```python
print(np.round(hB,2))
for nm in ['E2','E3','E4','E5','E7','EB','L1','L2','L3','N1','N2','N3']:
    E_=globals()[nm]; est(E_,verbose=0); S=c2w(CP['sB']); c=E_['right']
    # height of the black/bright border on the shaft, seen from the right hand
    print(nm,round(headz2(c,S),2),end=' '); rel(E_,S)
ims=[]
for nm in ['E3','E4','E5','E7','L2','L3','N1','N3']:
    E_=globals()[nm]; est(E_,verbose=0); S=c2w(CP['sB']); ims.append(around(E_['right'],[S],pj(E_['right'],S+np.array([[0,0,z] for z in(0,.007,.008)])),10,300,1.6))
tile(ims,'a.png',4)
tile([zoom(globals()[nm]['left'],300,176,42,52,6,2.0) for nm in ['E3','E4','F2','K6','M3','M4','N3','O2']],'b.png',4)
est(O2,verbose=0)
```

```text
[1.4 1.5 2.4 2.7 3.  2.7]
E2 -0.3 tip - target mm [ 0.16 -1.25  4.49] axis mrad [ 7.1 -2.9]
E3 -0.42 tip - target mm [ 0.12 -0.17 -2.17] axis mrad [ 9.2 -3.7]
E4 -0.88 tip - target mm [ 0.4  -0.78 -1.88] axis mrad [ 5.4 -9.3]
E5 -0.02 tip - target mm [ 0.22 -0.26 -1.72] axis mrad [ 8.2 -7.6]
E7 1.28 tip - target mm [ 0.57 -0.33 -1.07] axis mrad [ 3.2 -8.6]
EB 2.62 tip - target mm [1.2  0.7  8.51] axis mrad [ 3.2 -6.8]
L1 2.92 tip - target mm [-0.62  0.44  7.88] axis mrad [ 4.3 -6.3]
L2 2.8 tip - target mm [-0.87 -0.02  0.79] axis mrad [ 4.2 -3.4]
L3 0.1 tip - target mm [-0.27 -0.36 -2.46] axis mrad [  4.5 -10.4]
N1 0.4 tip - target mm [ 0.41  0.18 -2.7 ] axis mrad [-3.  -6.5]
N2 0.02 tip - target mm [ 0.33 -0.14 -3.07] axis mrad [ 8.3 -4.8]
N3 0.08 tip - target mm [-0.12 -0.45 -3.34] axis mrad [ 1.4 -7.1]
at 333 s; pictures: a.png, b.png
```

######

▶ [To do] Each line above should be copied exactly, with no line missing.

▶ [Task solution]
```python
print(np.round(hB,2))
for nm in ['E2','E3','E4','E5','E7','EB','L1','L2','L3','N1','N2','N3']:
    E_=globals()[nm]; est(E_,verbose=0); S=c2w(CP['sB']); c=E_['right']
    # height of the black/bright border on the shaft, seen from the right hand
    print(nm,round(headz2(c,S),2),end=' '); rel(E_,S)
ims=[]
for nm in ['E3','E4','E5','E7','L2','L3','N1','N3']:
    E_=globals()[nm]; est(E_,verbose=0); S=c2w(CP['sB']); ims.append(around(E_['right'],[S],pj(E_['right'],S+np.array([[0,0,z] for z in(0,.007,.008)])),10,300,1.6))
tile(ims,'a.png',4)
tile([zoom(globals()[nm]['left'],300,176,42,52,6,2.0) for nm in ['E3','E4','F2','K6','M3','M4','N3','O2']],'b.png',4)
est(O2,verbose=0)
```

```text
[1.4 1.5 2.4 2.7 3.  2.7]
E2 -0.3 tip - target mm [ 0.16 -1.25  4.49] axis mrad [ 7.1 -2.9]
E3 -0.42 tip - target mm [ 0.12 -0.17 -2.17] axis mrad [ 9.2 -3.7]
E4 -0.88 tip - target mm [ 0.4  -0.78 -1.88] axis mrad [ 5.4 -9.3]
E5 -0.02 tip - target mm [ 0.22 -0.26 -1.72] axis mrad [ 8.2 -7.6]
E7 1.28 tip - target mm [ 0.57 -0.33 -1.07] axis mrad [ 3.2 -8.6]
EB 2.62 tip - target mm [1.2  0.7  8.51] axis mrad [ 3.2 -6.8]
L1 2.92 tip - target mm [-0.62  0.44  7.88] axis mrad [ 4.3 -6.3]
L2 2.8 tip - target mm [-0.87 -0.02  0.79] axis mrad [ 4.2 -3.4]
L3 0.1 tip - target mm [-0.27 -0.36 -2.46] axis mrad [  4.5 -10.4]
N1 0.4 tip - target mm [ 0.41  0.18 -2.7 ] axis mrad [-3.  -6.5]
N2 0.02 tip - target mm [ 0.33 -0.14 -3.07] axis mrad [ 8.3 -4.8]
N3 0.08 tip - target mm [-0.12 -0.45 -3.34] axis mrad [ 1.4 -7.1]
at 333 s; pictures: a.png, b.png
```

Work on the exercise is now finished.